I took a deep breath. “Jaswinder.”
He took his eyes off the road to stare at me for dangerously long seconds until I pointed at the curve ahead. “I know, I know,” I said. “I work in television.”
“Respect.” He flashed a big grin at me. He didn’t need to know about the explosive drama that hit when I turned twelve. Keeping all four original, pitiful letters, I improved upon my name with both an homage to
S
now
W
hite and an oh-so-exotic heroine from a steamy romance novel I snuck read. By the time I was ready to get over it, it was too late.
“You ever live here, Jaswinder?”
“No. I grew up in Ohio. We came to visit a few times when I was younger, but my dad went to school on the mainland and pretty much never looked back.”
I remembered those long ago magical visits to my grandmother’s house. It was almost like being on
Gilligan’s Island
. In fact, that’s what my sister and I used to play. We would eat our cereal in hollowed out gourds my grandmother had at her house, head to the beach to play in the sand, and come home when the sun got too hot. In the afternoons, we would laze in the hammock out back under the kukui nut trees.
I have always been a little frightened of Halmoni who doesn’t speak English. Pretty much all I have ever been able to understand her say is: “Not that.” Halmoni has that mastered. “Not that,” she used to snap when Josephine or I would reach for the wrong herb hanging in her kitchen, our grandmother’s finger pointing in the right direction. We managed to communicate, somehow, through trial and error, raised eyebrows and ludicrous pantomimes.
We knew Halmoni loved us. I remember being about five or six years old and crying from a terrible sunburn. Halmoni coated my skin with a cooling concoction she made from kukui nut oil, all the while soothing me with some Hawaiian lullaby. The pattern of her caressing massage almost made me fall asleep as she held me on her lap, cradled in her arms, the not unpleasant smell of the oil just another ingredient in the day’s breeze. I sighed and snuggled in tighter and meant to squeeze her arm but missed and grabbed her breast.
“Not that!”
The car lurched as Artie turned right and headed away from Lahaina. I bid aloha to the little town as Artie pointed in the opposite direction and said, “
Mauka.”
I nodded. Couldn’t speak it, but could understand he meant toward the mountains.
“Up a little ways on your left, I think,” I told him, hoping I got it right.
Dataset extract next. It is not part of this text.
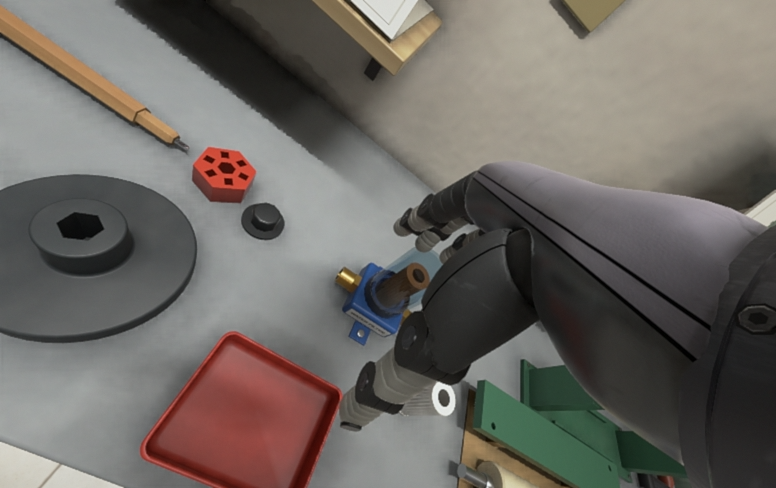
Overgrown ferns and purple-blue tropical bushes nearly hid the little driveway to my grandmother’s house. He pulled in, charged me the equivalent of a full spa manicure and pedicure, and wished me well.
“Aloha,” I repeated back to him before turning to stare at the house.
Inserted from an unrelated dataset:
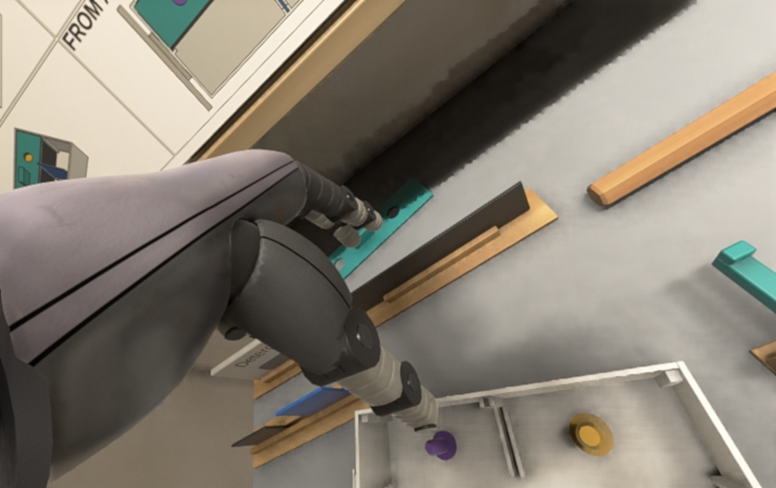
The house was much smaller and older than I remembered. The bright yellow paint from my childhood had faded to chalky beige. I hummed to myself as a breeze bounced me back and forth. I might as well make the best of things. It could be worse. It wasn’t like Halmoni lived in Siberia.
I walked up the wooden steps to the small lanai and felt under the large conch shell for the key. I let myself in. The dark wood floors gleamed. I used to love walking on them in my bare feet. I slipped off my sandals. The couch and club chairs were arranged in the exact same spots as they were on my last visit when I had been a teenager. I turned and entered my grandmother’s kitchen, which was still filled with drying herbs and growing plants.
On the phone, my mother instructed me that Halmoni wanted me to go to her house first to get some money. I shook my head and breathed in the smell that immediately conjured up a vision of my grandmother. I sniffed the earthy green aroma in her kitchen that held a hint of some spicy succulent flower.
Oh, Halmoni. What did you do?
And why do you have more than a thousand dollars crammed inside an old pee pot in the cupboard under your sink?
Chapter 2
I started up my grandmother’s jeep and headed back into town. I hoped my plan to rescue my grandmother would work. If everything went smoothly, I would be back home in time for my shift at the television station on Wednesday without anyone really noticing I had been gone. How was I to know nothing in my life was fated to run smoothly? Oh, I don’t know, maybe a quick review of my past history?